Welthandelsorganisation: Das sind die Kandidaten für den WTO-Chefposten
Ngozi Okonjo-Iweala (66, Nigeria) werden gute Chancen eingeräumt. Die Entwicklungsökonomin mit Studium an den US-Eliteuniversitäten Harvard und MIT war insgesamt 25 Jahre bei der Weltbank, die Entwicklung in ärmeren Ländern fördert. Zweimal war sie Finanzministerin und steht der Globalen Allianz für Impfstoffe und Immunisierung (Gavi) vor.
Jesús Seade Kuri (73, Mexiko) war einst WTO-Botschafter Mexikos und stellvertretender WTO-Generaldirektor. Jetzt war er als Staatssekretär für Nordamerika gerade Chefunterhändler für das neue Nordamerikanische Freihandelsabkommen (USMCA). Er stellt immer sein gutes Verhältnis zum US-Handelsbeauftragten Robert Lighthizer heraus.
Amina Mohamed (58, Kenia) war bis 2006 Kenias WTO-Botschafterin. Die Juristin war die erste Frau, die zeitweise als Präsidentin dem Rat der Mitgliedsländer vorstand, 2015 war sie Gastgeberin der WTO-Ministerkonferenz in Nairobi. Sie arbeitete in leitender Funktion beim UN-Umweltprogramm (UNEP), war Außenministerin und ist heute Ministerin für Sport und Kultur.
Yoo Myung Hee (53, Südkorea) ist Handelsministerin und war davor Diplomatin. Als Chef-Unterhändlerin hat sie unter anderem 2014 das Freihandelsabkommen mit China ausgehandelt. Als erfolgversprechend gelten die guten Beziehungen Südkoreas zur EU und zu den USA. China könnte aber eine Kandidatin aus Südkorea blockieren.

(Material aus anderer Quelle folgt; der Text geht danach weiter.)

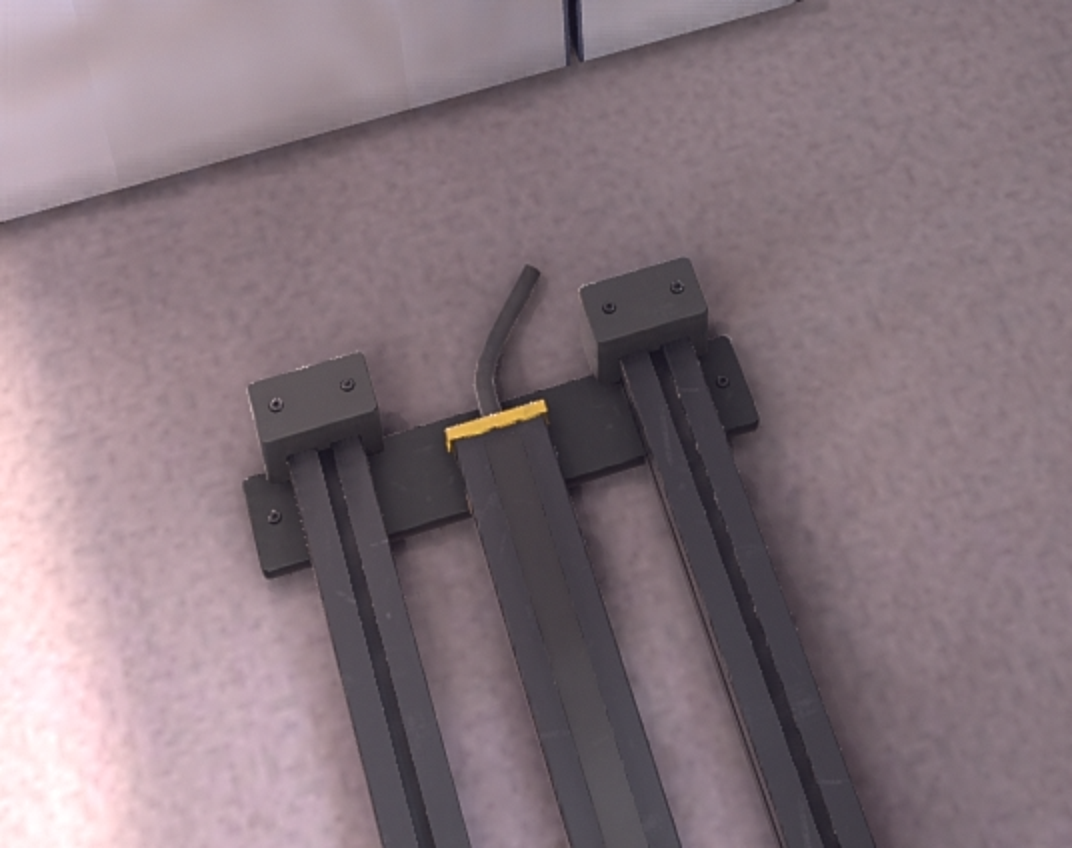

Abdel-Hamid Mamdouh (67, Ägypten) war Handelsdiplomat und später Direktor einer WTO-Abteilung. Er gilt als Insider der Genfer Handelsdiplomatie, hat aber keine Erfahrung mit politischen Ämtern. Mamdouh arbeitet für die internationale Rechtsanwaltskanzlei King & Spalding und besitzt auch die schweizerische Staatsangehörigkeit.
Tudor Ulianovschi (37, Republik Moldau) war einst Botschafter in der Schweiz, unter anderem bei der WTO, und von 2018 bis 2019 Außenminister. Er hebt in seinem Lebenslauf hervor, dass er die moldauische Delegation beim Wirtschaftselitetreffen in Davos führte.
Liam Fox (58, Großbritannien) war einst Verteidigungsminister und bis 2019 Handelsminister der konservativen Regierung. Er war ein überzeugter Verfechter des Brexits und für die neue Handelspolitik nach dem Austritt Großbritanniens aus der EU zuständig.
Mohammad Maziad Al-Tuwaijri (53, Saudi-Arabien) war einmal Wirtschaftsminister und ist jetzt Berater des Königshofes. Er studierte Aeronautik, machte dann einen MBA-Wirtschaftsabschluss und arbeitete bei den Banken HSBC und J.P. Morgan in Saudi-Arabien.